Tidak sepenuhnya adil untuk menyalahkan Sony – kenaikan harga ini hampir sama dengan inflasi umum dalam enam tahun terakhir. Tetapi telah terjadi peningkatan hampir 30% dalam biaya hidup dalam waktu setengah dekade – dan gelembung AI membantu memperkuatnya. Tidak ada satu orang atau perusahaan pun yang dapat mengendalikan makropolitik global, tetapi jelas bahwa sejumlah kecil orang sangat kaya membuat keuntungan dengan memaksa teknologi yang tidak kita inginkan ke dalam segala sesuatu, sementara yang kita inginkan menjadi sangat mahal sebagai akibatnya. Kami membayar lebih banyak untuk sebuah PlayStation agar orang-orang bodoh bisa menggunakan ChatGPT untuk menyesatkan orang di aplikasi kencan.

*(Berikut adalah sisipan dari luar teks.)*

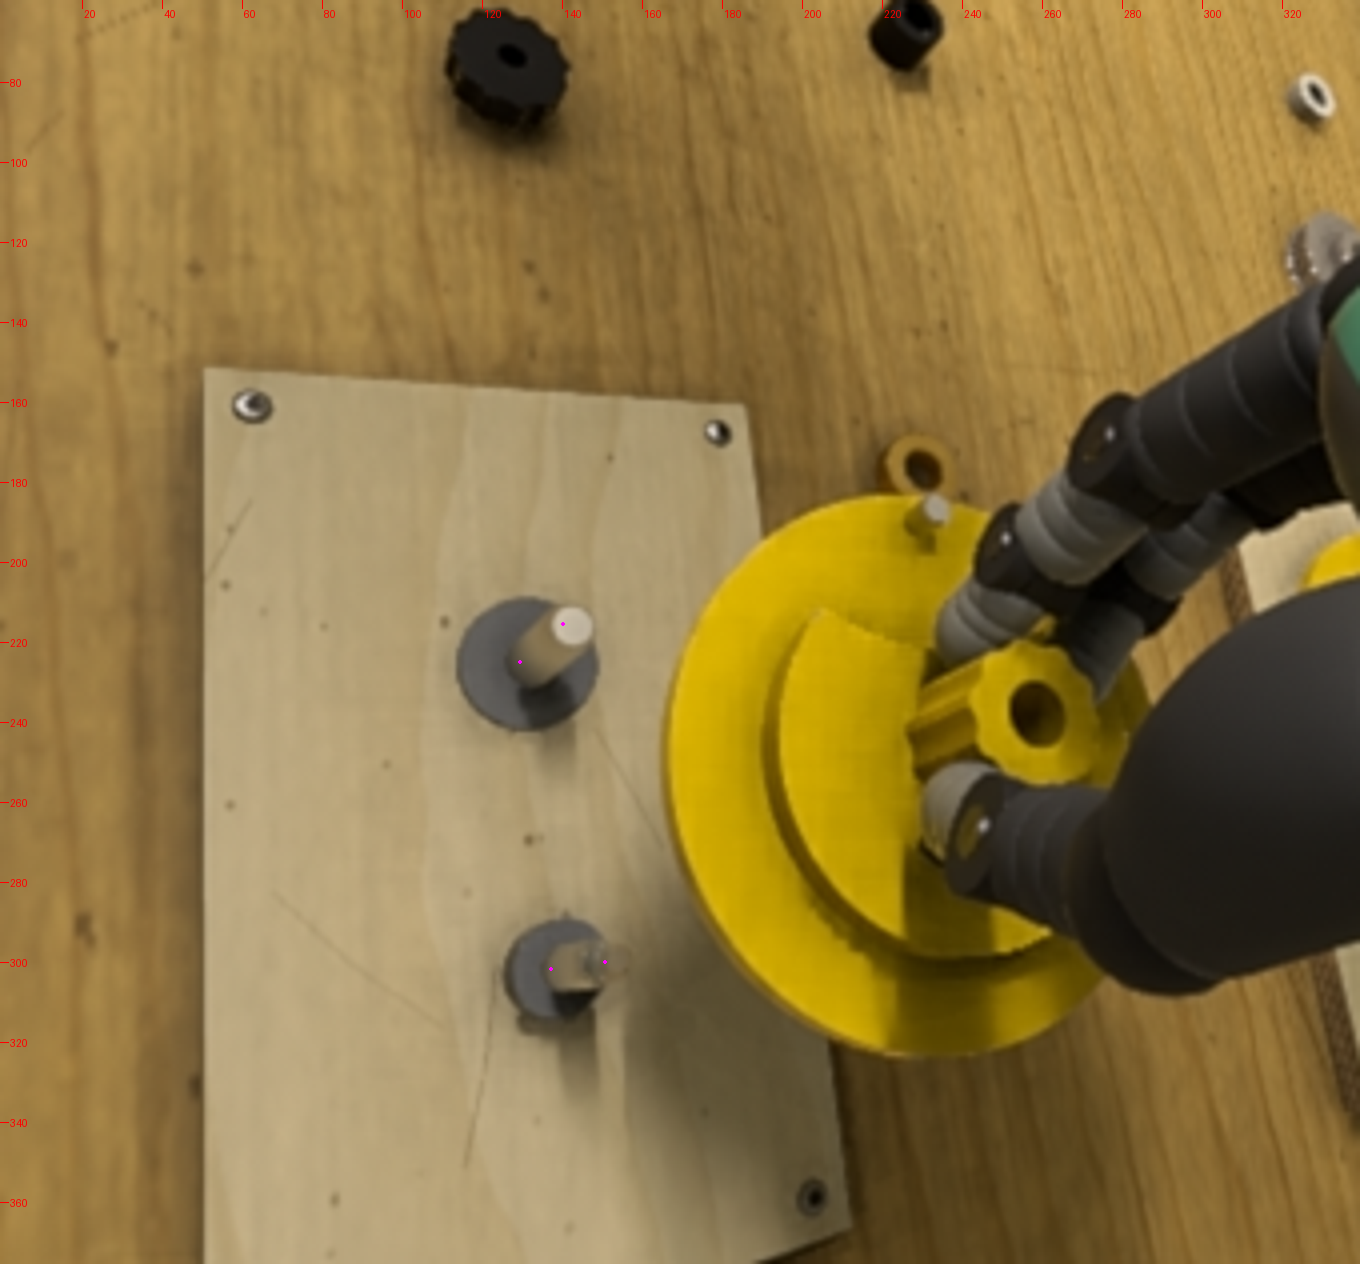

Orang-orang ini tidak mencintai komputer, catatan Person. “Saya dibesarkan membuat komputer,” tulisnya dalam tulisannya untuk Aftermath. “Saya menikmati jailbreaking hardware tertutup yang jika tidak, akan menjadi limbah elektronik, seperti robot penyedot debu dan perangkat Amazon, dan memberikannya kehidupan kedua sebagai sesuatu yang etis… para pengikut fanatik AI tidak mencintai komputer; mungkin mereka tidak pernah melakukannya. Mereka mencintai uang dan memiliki LLM yang rentan membuat pekerjaan bagi mereka.”

Ini bukan tentang keserakahan Sony. Ini merupakan indikasi dari pembusukan di jantung teknologi besar – sistem ekonomi tertutup yang didasarkan pada membuat segalanya menjadi lebih buruk bagi sebagian besar dari kita, sehingga sedikit orang dapat menghasilkan banyak uang.